Awak media menunjukkan dalam whatsapp beberapa foto yang menunjukan adanya nomenklatur UPT Puskesmas Batu Bua. Melalui whatsapp, Surya kembali membalas “Ya nanti kita ubah nomenklaturnya,”
Artinya pemenuhan pasal 33 belum terimplementasi ya dok? tanya awak media kemudian.
“Nomenklaturnya aja kita ubah apakah nanti menyesuaikan dengan kecamatan baru atau sesuai tempat sekarang. Tapi wilayah kerjanya semua desa yang ada sebelumnya pak termasuk batu buah (bua),” jawab kadiskes via whatsappnya.
Kembali awak media mempertegas terkait ketentuan pasal 33 yang harus juga memenuhi ketentuan pasal 32, Permenkes 43/2019 tentang Puskesmas.
Keterangan kadiskes kembali ke keterangan semula “Namanya aja yang segera kita usulkan ke kementerian supaya nanti nya perubahan nama dari Puskesmas Batu Buah (Batu Bua) ke nama puskesmas nantinya diajukan”.
Artinya belum diusulkan, tanya awak media memperoleh kepastian
“Belum saya usulkan perubahan namanya pak,” balas kadiskes singkat padat.
Plang puskesmas aja belum bisa dipasang, karena memang belum ada legal standingnya ya dok ? Tanya awak media menegaskan.
“Segera kita ajukan pak,” singkat jawaban kadiskes seraya kembali mengirim whatsapp susulannya.
“Sebentar aja pak biasanya kita ajukan akan keluar nomenklatur baru sesuai permintaan kita,” pungkas dr. Suryasiri mengakhiri komunikasi via whatsapp.
Berdasarkan keterangan dr. Suriasiri selaku Kepala Dinas Kesehatan Kabupaten Murung Raya jelas menyebutkan bahwa Perubahan Izin Operasional sejak relokasi pada Januari tahun 2020 masih belum dilakukan pengajuanya. Sementara keharusan sebagaimana ketetapan Pasal 33 Permenkes Nomor 43 tahun 2019 tentang Puskesmas, berbunyi sebagai berikut ; “Dalam hal Puskesmas direlokasi atau berubah nama, alamat, dan kategori Puskesmas, kepala dinas kesehatan daerah kabupaten/kota harus mengajukan perubahan izin operasional dengan memenuhi ketentuan sebagaimana dimaksud dalam Pasal 32 dengan mencantumkan informasi perubahan”.

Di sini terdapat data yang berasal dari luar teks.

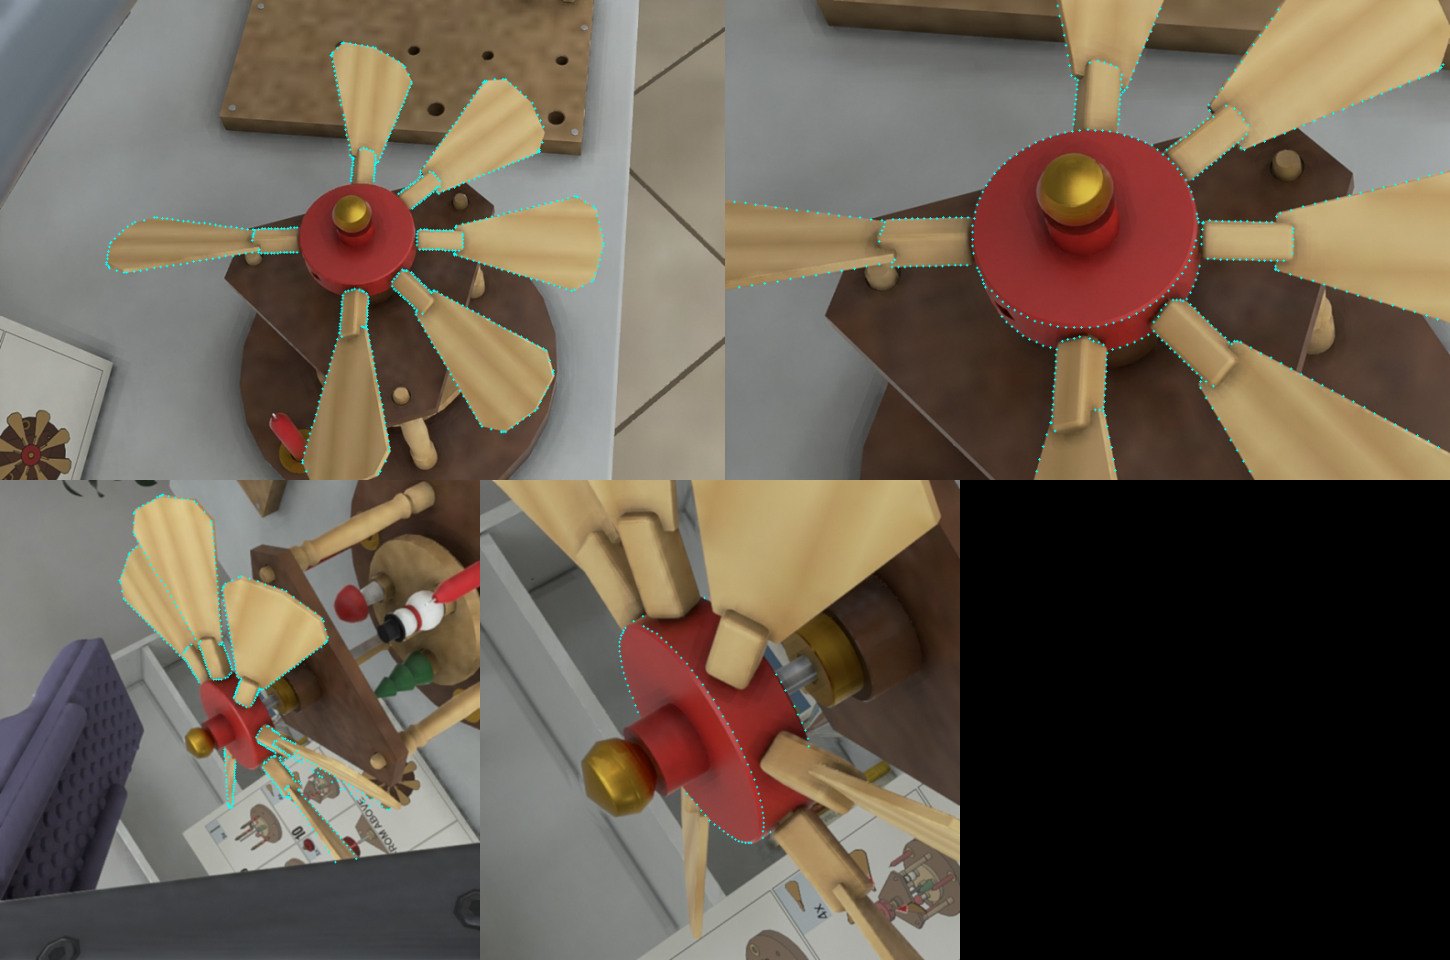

Perubahan izin operasional seharusnya sejak tahun 2020 saat relokasi, nama , alamat dan kategori puskesmas akan turut berubah, namun dua tahun lebih perubahan izin operasional tidak terimplementasi sesuai dengan keharusan yang diamanatkan dalam Permenkes Nomor 43 tahun 2019 tentang Pusat Kesehatan Masyarakat.
Keterkaitan dengan hal tersebut, berdasarkan pasal 34 (Permenkes 43/2019 tentang Puskesmas) dengan kutipan bunyi ; “ Dalam hal Puskesmas tidak berfungsi lagi sebagai Puskesmas, kepala daerah kabupaten/kota harus melaporkan kepada Menteri dengan tembusan kepada kepala dinas kesehatan daerah provinsi.
Puskesmas Batu Bua sudah tidak berfungsi sebagai puskesmas, keharusan kepala daerah kabupaten/kota melaporkan hal tersebut ke – Kementerian dengan tembusan kepala dinas kesehatan propinsi. Namun kembali diduga kuat hal itu tidak dilaksanakan hingga dua tahun lebih.
Lebih lanjut dalam pasal 33 kembali dipertegas oleh pasal 35 ayat (5) dengan kutipan bunyi; “Dalam hal Puskesmas direlokasi atau berubah nama, alamat, dan kategori Puskesmas, kepala dinas kesehatan daerah kabupaten/kota harus melaporkan kepada Menteri dengan melampirkan dokumen pendukung untuk pemutakhiran data”.
Relokasi Puskesmas Batu Bua ke Desa Maruwei 1, dengan sendirinya nama, alamat dan kategori turut berubah, sehingga kepala dinas kesehatan harus melaporkan perihal tersebut kepada Menteri guna untuk dilakukan pendataan baru (pemutakhiran data).
Semua keharusan dalam ketetapan Menteri Kesehatan tersebut selama dua tahun lebih tidak terimplementasikan dengan sebagaimana mestinya, padahal sudah menjadi keharusan sesuai dengan tugas dan kewenangan.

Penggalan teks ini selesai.